Monday, May 11, 2009

My Justifications for Good and Evil

What do you want from me?
I have my justifications
for my many relations
with my environment
and my various allignments
with good and evil
no, I'm not perfect
not even close
I have my lighter
and a pack of smokes

and you yell
and you criticize
when you can't summarize
my demise
and surprise
when I realized
that all this time
my miracle cure
costs six bucks
and a dime

You don't know
what you think you know
because I don't show
everything that is
hidden below
the surface

and yea
you never asked
"Is it hard
to live with yourself
with all of those scars?"
and it is.
no, I'm not pure
but this is my cure
but don't yell at me
until your cause is sure.
**********************
the story behind this one is that one of my best friends, Kim, has been really upset with me lately because she thinks I've been smoking more recently than I have in the past.
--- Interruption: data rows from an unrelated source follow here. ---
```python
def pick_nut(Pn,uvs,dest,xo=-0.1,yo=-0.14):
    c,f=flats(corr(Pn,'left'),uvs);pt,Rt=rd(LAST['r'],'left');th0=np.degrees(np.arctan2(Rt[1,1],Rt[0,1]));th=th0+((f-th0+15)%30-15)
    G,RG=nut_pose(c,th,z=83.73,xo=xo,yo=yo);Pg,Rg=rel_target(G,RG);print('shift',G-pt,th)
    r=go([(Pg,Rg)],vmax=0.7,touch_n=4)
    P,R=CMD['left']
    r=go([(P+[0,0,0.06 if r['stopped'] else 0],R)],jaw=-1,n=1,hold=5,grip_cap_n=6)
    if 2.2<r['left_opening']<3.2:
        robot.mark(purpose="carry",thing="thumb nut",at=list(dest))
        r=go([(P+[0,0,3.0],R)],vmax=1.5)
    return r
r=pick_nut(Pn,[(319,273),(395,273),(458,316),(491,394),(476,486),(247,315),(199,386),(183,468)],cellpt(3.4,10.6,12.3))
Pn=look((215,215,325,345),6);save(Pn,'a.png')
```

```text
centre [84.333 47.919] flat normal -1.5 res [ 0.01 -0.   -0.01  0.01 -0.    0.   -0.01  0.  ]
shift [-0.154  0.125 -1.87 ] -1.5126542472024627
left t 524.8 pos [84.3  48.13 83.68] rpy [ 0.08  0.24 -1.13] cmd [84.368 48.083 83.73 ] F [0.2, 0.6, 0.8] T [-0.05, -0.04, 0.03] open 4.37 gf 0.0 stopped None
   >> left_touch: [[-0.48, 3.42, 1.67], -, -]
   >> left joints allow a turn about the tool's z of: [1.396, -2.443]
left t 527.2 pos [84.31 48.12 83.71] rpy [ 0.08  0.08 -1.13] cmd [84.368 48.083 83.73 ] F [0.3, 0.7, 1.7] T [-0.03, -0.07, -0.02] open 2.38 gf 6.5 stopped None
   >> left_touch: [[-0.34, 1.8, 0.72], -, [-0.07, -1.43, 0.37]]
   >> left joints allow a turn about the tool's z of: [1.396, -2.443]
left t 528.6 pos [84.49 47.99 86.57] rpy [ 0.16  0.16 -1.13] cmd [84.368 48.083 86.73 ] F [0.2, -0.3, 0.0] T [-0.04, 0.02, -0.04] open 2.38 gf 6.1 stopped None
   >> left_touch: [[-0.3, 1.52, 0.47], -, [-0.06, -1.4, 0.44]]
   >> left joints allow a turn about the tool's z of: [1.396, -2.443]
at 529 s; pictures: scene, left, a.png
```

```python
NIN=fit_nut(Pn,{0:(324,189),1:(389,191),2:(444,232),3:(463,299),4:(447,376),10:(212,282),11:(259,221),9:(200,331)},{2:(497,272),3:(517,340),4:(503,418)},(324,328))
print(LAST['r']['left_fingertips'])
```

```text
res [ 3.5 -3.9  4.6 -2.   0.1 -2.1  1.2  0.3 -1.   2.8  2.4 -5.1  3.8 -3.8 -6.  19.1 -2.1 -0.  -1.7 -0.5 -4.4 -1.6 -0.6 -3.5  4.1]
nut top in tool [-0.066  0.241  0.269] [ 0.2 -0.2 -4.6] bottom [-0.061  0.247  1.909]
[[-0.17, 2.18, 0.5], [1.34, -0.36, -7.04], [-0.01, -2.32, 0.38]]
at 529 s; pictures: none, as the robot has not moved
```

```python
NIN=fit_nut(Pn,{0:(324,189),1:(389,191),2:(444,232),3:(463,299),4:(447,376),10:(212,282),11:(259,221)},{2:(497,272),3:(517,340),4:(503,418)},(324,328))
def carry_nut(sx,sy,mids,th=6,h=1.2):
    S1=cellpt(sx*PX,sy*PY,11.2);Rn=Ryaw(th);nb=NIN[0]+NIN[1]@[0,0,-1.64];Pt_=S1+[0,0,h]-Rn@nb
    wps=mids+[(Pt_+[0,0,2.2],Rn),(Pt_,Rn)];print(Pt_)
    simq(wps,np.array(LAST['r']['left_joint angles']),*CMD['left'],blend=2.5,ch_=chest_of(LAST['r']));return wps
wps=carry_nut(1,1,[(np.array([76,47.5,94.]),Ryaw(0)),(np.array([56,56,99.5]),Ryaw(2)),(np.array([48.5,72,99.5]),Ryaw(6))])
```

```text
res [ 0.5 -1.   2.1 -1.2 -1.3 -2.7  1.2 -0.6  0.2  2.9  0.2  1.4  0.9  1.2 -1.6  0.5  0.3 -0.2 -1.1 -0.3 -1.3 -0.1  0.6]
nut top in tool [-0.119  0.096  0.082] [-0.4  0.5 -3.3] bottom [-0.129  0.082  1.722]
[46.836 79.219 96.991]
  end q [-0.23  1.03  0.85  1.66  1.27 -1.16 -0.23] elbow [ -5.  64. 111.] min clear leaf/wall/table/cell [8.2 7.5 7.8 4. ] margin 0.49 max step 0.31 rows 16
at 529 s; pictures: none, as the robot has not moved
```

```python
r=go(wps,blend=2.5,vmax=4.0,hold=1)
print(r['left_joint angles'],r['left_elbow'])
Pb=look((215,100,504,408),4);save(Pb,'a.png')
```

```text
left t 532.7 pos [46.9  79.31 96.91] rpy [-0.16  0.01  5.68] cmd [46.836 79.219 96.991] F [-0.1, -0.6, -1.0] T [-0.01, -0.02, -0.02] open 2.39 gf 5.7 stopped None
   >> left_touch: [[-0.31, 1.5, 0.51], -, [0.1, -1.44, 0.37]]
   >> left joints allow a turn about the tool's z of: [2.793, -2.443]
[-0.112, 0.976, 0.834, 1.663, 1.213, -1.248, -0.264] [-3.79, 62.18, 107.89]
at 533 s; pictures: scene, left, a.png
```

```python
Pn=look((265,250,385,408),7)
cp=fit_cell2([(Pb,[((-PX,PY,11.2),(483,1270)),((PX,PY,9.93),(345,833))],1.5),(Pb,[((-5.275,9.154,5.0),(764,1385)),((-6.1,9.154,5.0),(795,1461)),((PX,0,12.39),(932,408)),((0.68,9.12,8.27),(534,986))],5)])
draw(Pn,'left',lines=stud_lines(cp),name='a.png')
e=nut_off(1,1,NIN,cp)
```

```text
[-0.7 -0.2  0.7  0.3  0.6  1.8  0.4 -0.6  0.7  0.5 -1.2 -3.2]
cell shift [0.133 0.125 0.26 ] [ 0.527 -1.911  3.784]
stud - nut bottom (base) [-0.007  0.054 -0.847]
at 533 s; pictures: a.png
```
I'm 17 and have been smoking for a year, and I feel like I (and many smokers) get criticized for smoking when she, and anyone else who bothers me about it, doesn't know anything about what I'm trying to hide behind the smoke...

1 comment:

Anonymous said...

sorry if it's creepy I comment on here.
I just happened to update my blogger.

I don't smoke, and I don't really approve of the activity. But I as well have my vice. I'm not about to post it all over blogger. But in short, I understand how you feel. And feel free to rant to me. And yes, I'll tell you my vice if you're dying to know.

I can understand the hiding behind something.